PCAOB Fights Back Against Foreign Legal Restrictions

The Public Company Accounting Oversight Board is taking a new approach to getting its inspectors in the door of auditing firms outside the U.S. that claim they can’t be inspected because of legal restrictions from foreign officials.

The PCAOB issued a release on Thursday to provide notice of the new approach to registration applications from firms in non-U.S. jurisdictions. In some cases, PCAOB-registered firms outside the U.S. have claimed legal restrictions or pointed to the objections of local authorities in denying the PCAOB access to information that the PCAOB considers necessary for its inspections.

Effective for all pending and future applications from accounting firms in such jurisdictions, the PCAOB will ask firms that apply for registration to state their understanding of whether a PCAOB inspection of the firm would currently be allowed by local law or local authorities. The applicant may choose to keep its application pending until it can respond, with confirmation from the appropriate authority in the jurisdiction, that a PCAOB inspection is permitted. 

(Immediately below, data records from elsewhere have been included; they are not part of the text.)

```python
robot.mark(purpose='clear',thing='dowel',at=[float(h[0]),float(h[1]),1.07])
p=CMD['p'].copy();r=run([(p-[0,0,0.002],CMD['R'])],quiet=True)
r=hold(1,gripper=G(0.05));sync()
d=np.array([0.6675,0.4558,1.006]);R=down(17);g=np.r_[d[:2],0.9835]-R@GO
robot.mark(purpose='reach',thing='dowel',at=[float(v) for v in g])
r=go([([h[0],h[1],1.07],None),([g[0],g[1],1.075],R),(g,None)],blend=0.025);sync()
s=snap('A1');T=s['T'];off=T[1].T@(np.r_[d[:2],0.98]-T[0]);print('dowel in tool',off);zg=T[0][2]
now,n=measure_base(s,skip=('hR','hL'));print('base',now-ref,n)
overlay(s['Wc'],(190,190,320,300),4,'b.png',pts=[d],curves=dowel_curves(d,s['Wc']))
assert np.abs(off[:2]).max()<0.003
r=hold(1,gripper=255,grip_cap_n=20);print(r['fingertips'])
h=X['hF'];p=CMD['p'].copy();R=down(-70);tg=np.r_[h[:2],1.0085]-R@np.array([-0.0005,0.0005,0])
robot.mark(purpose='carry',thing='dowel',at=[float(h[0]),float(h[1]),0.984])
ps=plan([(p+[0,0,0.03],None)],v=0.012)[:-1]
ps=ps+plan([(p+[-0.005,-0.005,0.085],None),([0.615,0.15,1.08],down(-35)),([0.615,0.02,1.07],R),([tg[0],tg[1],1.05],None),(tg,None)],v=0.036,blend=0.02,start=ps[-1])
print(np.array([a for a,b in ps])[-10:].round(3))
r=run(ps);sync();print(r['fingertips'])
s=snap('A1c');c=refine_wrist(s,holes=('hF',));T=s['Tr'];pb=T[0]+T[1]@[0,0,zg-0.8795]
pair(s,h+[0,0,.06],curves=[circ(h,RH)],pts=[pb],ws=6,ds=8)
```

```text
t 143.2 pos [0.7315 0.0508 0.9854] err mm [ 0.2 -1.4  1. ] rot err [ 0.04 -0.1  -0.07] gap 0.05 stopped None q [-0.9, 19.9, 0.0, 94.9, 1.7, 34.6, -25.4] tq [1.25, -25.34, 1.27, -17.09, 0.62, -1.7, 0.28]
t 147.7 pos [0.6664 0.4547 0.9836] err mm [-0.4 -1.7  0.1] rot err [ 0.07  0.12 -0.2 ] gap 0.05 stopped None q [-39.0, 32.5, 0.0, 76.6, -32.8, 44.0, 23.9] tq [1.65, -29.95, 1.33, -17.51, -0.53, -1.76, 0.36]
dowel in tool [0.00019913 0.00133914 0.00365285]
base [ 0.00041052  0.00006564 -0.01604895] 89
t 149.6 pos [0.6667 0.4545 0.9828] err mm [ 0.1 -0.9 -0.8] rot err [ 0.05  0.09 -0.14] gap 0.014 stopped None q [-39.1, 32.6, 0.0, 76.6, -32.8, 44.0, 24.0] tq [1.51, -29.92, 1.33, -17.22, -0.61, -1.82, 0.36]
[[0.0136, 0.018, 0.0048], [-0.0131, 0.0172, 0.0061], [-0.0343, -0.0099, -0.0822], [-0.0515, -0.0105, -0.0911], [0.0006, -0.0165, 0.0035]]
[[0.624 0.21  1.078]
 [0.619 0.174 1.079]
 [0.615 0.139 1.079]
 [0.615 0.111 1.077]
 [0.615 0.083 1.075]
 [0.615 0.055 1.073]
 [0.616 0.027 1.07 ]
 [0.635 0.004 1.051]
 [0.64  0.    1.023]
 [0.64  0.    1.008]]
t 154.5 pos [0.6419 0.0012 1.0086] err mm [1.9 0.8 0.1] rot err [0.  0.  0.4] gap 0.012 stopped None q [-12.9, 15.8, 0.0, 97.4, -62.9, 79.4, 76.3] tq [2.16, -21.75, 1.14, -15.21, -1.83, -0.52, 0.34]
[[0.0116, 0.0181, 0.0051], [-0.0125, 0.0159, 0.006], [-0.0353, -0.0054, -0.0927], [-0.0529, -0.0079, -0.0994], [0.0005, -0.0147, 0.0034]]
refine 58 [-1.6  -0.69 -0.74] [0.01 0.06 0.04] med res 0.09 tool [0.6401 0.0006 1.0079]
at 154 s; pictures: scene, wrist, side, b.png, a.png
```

If the applicant, in order to obtain earlier action on its application, responds that PCAOB inspections would not currently be allowed, the board will issue a Notice of Hearing to consider whether, in light of the obstacle to inspections, approval of the application would be consistent with the board's responsibility under the Sarbanes-Oxley Act of 2002.

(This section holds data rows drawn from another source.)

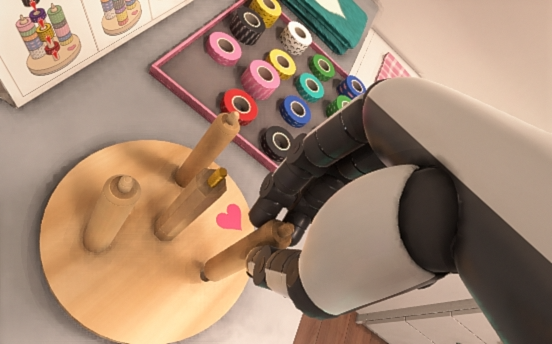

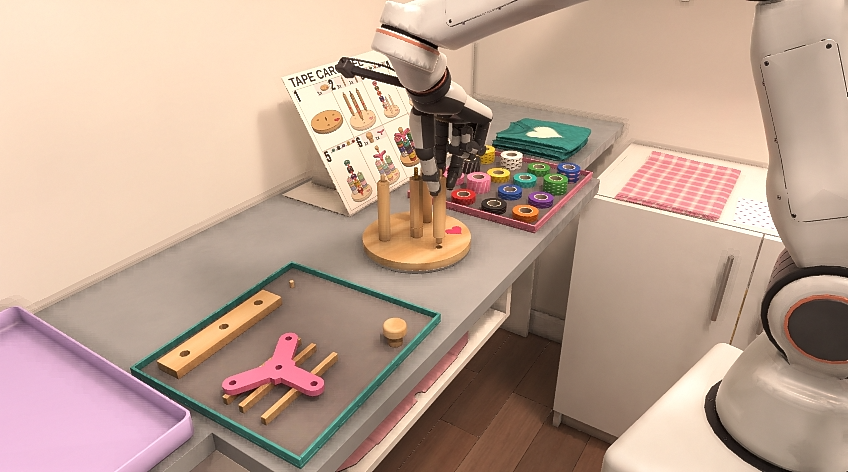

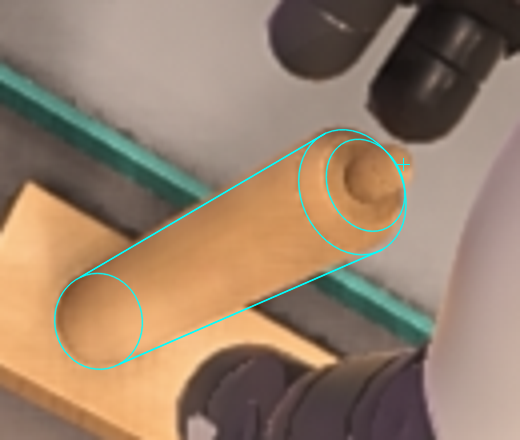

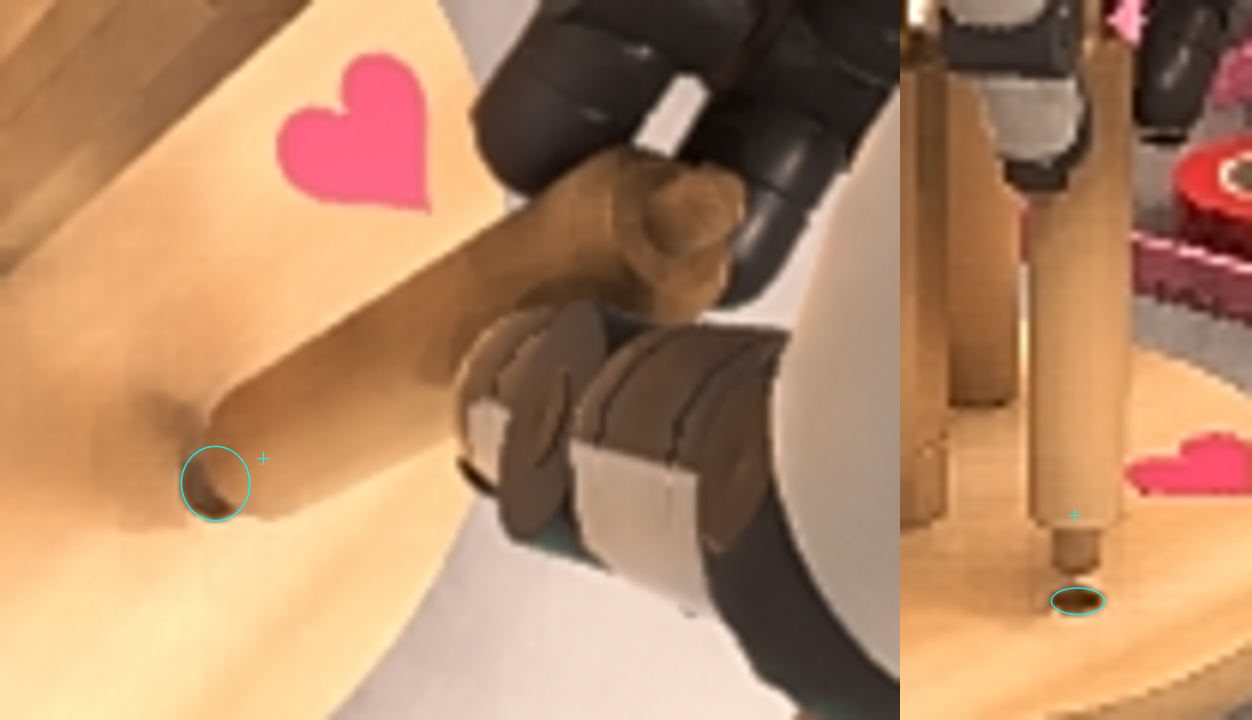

"Since 2004, the board has approved registration applications of non-U.S. firms with the expectation that any potential obstacles to inspections would be resolved through cooperative efforts with foreign regulators," said PCAOB acting chairman Daniel L. Goelzer in a statement.  "Although we are still pursuing those efforts, the continuing obstacles to inspections in some jurisdictions have forced us to re-evaluate that approach to registration."

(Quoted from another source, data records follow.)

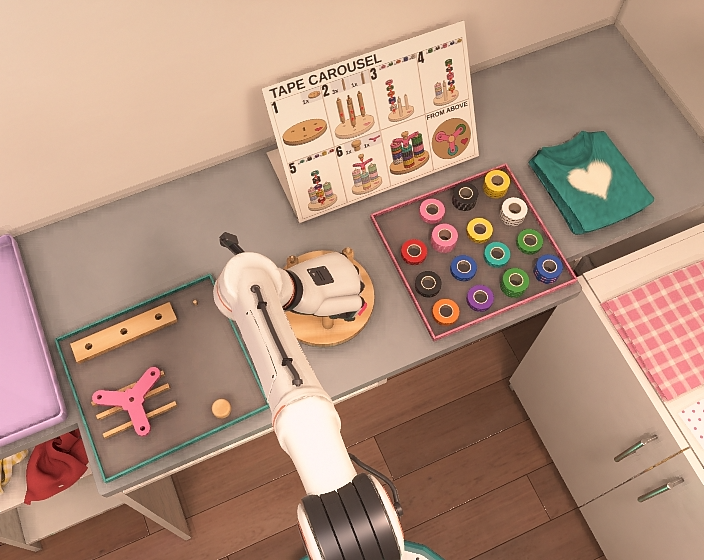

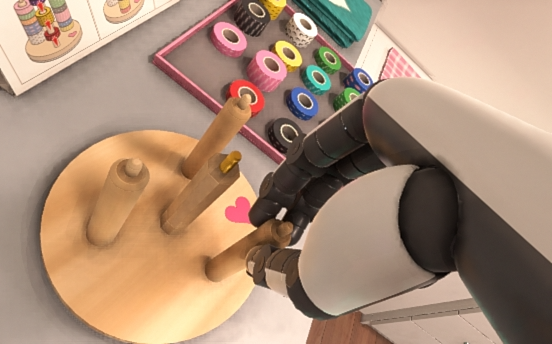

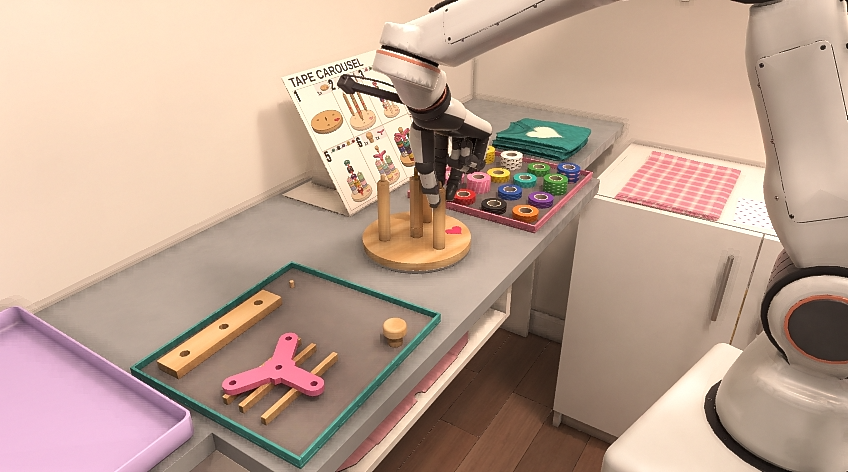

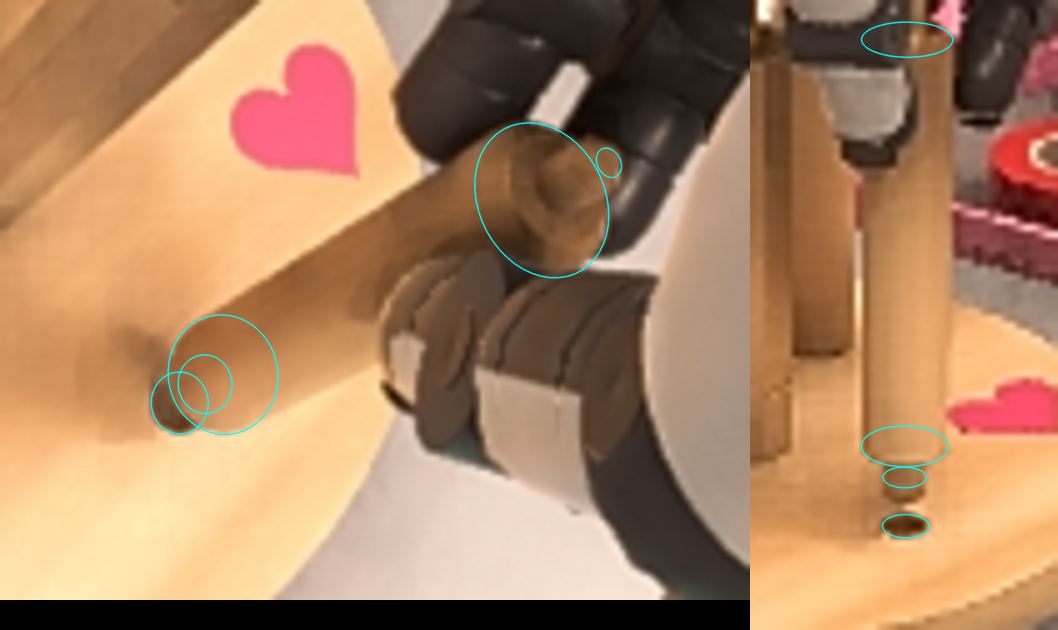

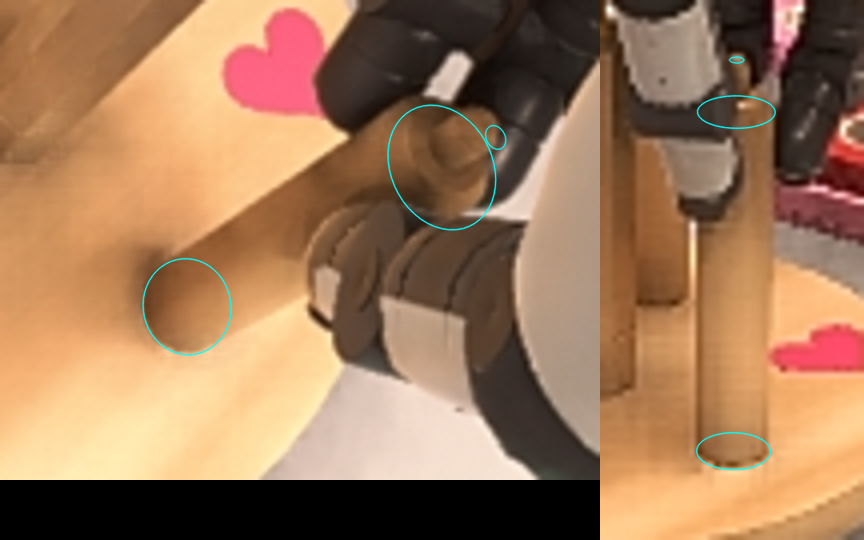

The PCAOB and regulatory authorities in several non-U.S. jurisdictions have worked together to overcome potential obstacles to PCAOB inspections, the PCAOB noted. Since 2005, the PCAOB has inspected registered firms in 34 non-U.S. jurisdictions, including in seven jurisdictions where PCAOB inspections have been conducted in coordination with inspections by the local authority. However, the PCAOB has also been thwarted from inspecting firms in many countries, including firms that are affiliates of some of the largest U.S.-based auditing firms (see PCAOB Blocked from Foreign Inspections).